I realized that, in the course of the seemingly endless drive, I hadn’t.
Haverfield nodded. “We might not see a prairie dog all day,” he said. “I’m seeing more hawks than I am prairie dogs.”
But this, he added, was just the point. Centuries ago, dog towns on the plains were kept in check by a host of predators, including hawks, eagles, and ferrets. But the systematic extermination of dog towns had gradually wiped out the predators as well. For most of his life, Haverfield said, “I’d never seen an eagle here, and I didn’t know what a ferruginous hawk was.”
Now these predators were back. “About three weeks ago, we saw forty ferruginous in two hours,” he said. “Yesterday, I saw a golden eagle on a highline pole.” To Haverfield, this made the talk of a “prairie-dog problem” shortsighted at best. The problem had never really been the dogs. It was the lack of predators, and the two canceled each other out.
Haverfield gulped the last of his tea and invited us to have a look, so we crammed three wide into his pickup and rattled out across the open fields. Here and there, we did see dogs pop up to sniff the wind, but Haverfield was right: the more dazzling spectacle was overhead, as hawks and eagles spiraled in such numbers that Teske, a lifelong Kansan, kept shaking his head in disbelief and saying things like, “Them get big!”
After a few minutes, Haverfield pointed to a small butte on the horizon with a thin crust of rock at the top. “That,” he said, “is the Ogallala.”
Teske laughed. “You’re underneath it!” he said.

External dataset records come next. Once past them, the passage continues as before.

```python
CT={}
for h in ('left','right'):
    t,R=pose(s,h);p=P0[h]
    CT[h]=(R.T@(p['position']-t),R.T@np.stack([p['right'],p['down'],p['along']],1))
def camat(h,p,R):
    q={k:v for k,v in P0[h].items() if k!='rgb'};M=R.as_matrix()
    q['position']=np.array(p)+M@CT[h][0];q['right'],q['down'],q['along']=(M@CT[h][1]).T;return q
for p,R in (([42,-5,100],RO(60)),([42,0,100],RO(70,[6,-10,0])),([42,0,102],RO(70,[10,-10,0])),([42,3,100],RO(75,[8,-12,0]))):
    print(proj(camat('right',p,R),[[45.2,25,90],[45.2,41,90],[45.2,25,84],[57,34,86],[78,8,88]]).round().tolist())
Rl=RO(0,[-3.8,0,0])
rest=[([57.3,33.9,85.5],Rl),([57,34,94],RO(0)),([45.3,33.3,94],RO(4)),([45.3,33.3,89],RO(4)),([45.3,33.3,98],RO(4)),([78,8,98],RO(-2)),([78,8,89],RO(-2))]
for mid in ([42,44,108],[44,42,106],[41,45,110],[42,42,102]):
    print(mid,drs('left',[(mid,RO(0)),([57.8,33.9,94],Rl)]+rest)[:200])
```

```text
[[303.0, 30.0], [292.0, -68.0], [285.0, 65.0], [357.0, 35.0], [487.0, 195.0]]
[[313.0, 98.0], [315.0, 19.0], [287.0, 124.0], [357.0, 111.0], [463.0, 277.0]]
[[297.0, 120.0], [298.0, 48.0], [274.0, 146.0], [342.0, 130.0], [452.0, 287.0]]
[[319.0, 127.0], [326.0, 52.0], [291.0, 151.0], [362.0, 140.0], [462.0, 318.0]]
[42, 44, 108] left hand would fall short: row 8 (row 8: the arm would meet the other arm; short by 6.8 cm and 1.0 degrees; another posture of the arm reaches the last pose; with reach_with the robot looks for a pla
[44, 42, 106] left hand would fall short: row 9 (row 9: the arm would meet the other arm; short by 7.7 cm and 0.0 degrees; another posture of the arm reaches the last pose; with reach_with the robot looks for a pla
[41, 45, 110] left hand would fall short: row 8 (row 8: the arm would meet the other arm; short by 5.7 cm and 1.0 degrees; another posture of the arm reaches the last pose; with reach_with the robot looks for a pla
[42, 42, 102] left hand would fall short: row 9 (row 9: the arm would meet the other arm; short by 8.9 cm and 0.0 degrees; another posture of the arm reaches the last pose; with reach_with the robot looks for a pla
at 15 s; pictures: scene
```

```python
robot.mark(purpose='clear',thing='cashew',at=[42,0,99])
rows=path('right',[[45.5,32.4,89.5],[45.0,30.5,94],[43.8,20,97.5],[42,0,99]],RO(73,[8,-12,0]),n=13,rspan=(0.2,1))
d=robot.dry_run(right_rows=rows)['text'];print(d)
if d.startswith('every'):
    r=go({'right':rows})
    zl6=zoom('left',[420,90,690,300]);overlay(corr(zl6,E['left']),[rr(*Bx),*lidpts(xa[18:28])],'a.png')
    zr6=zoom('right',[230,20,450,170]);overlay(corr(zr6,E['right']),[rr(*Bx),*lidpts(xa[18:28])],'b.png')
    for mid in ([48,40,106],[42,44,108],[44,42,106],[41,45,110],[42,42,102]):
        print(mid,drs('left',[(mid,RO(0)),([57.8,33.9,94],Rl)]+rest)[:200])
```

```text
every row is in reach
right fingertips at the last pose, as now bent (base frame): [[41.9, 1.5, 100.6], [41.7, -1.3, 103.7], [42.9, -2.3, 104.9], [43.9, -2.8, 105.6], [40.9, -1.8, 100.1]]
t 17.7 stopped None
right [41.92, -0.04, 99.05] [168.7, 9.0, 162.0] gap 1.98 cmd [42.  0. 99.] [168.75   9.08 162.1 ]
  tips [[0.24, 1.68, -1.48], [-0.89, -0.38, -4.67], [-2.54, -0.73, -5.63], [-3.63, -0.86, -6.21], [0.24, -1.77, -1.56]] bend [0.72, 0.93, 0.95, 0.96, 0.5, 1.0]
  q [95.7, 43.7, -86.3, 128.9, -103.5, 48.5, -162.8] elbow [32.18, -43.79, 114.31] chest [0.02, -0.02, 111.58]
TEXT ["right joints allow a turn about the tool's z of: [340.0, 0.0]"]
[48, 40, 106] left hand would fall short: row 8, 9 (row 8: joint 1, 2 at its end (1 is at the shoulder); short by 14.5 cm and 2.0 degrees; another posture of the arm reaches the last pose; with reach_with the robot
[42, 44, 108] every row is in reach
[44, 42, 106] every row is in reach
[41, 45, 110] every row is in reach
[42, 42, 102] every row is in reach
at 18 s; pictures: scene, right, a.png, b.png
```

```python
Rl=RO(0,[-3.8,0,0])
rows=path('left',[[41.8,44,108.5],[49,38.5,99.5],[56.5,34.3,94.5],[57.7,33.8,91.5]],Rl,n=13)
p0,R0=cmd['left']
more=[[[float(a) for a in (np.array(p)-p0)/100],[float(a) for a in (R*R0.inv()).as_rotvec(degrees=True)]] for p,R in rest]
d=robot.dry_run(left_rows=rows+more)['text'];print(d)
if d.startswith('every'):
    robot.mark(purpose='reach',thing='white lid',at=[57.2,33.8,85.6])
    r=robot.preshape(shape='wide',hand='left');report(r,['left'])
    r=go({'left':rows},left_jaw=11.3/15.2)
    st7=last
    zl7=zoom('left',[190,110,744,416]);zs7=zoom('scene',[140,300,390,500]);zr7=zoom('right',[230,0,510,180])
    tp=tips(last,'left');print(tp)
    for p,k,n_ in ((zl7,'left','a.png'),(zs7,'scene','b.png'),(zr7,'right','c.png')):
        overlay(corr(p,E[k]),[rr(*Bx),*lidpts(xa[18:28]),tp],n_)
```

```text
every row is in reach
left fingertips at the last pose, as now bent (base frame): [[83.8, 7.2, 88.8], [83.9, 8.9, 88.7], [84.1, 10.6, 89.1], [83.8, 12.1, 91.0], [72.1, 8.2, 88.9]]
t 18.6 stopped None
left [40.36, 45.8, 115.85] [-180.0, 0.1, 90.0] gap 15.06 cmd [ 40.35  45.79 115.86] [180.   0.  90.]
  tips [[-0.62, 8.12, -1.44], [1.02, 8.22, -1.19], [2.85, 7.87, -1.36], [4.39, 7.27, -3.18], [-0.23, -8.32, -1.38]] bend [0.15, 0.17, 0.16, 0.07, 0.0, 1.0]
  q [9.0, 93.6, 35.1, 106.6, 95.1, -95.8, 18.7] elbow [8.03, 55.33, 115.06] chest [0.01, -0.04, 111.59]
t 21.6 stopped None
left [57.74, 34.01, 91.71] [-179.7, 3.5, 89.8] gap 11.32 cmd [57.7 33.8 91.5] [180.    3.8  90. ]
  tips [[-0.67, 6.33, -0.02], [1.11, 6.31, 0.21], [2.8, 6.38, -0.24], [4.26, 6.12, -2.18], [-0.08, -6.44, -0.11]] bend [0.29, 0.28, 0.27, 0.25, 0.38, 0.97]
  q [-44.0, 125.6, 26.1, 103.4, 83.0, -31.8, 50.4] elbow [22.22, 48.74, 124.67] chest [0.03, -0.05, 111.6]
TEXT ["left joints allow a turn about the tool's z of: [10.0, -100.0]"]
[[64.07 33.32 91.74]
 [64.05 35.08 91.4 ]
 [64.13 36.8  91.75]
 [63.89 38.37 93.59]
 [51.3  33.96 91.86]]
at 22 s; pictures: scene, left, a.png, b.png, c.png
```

In this area, the layer of rock at the bottom of the aquifer had never been covered with sediment. In fact, that layer itself had eroded, dropping the surface of the landscape until the only place the aquifer basin remained was on the tops of the hills that hadn’t washed away. All of which made Haverfield’s ranch an accidental model for the post-Ogallala future: there was not a quadrillion-gallon jackpot below. Yet somehow, with Savory’s guidance, Haverfield got by. Even without the Ogallala, he said, there was a shallow aquifer a few feet down that produced a thin stream of water — not enough to row-crop corn, or any of the other madness on the plains, but enough, it turned out, to survive. “We could do everything we need with two ten-gallon wells,” he said.
This turned out to be Haverfield’s mantra. Nothing about the ranch was ideal, but at each turn, he had chosen wisdom over comfort. The well might be shallow, the fencing system complex, the fields shot through with dog towns and burrows — but in the end, the place offered a vision of livestock on the plains that could last without destroying the land.
As we neared the edge of a rotation paddock, we could see the strands of an electric fence drawing close, but Haverfield kept speeding forward with no sign of slowing down. He flashed a rascally smile and said, “You want to see how I cross?” Before we could answer, he’d thrown the truck into low gear, opened the door, and jumped out, leaving Teske and me in the driverless pickup still lurching toward the electric wires, until here came Haverfield sprinting ahead, kicking up a seventy-four-year-old leg to stomp down on all the wires at once, just in time for the truck to rumble across, while Teske and I glanced at each other in disbelief. The driver’s door began to rattle again, and Haverfield leapt back into the cab. Teske chewed on his cigar. “Well,” he said slowly. “Damn.”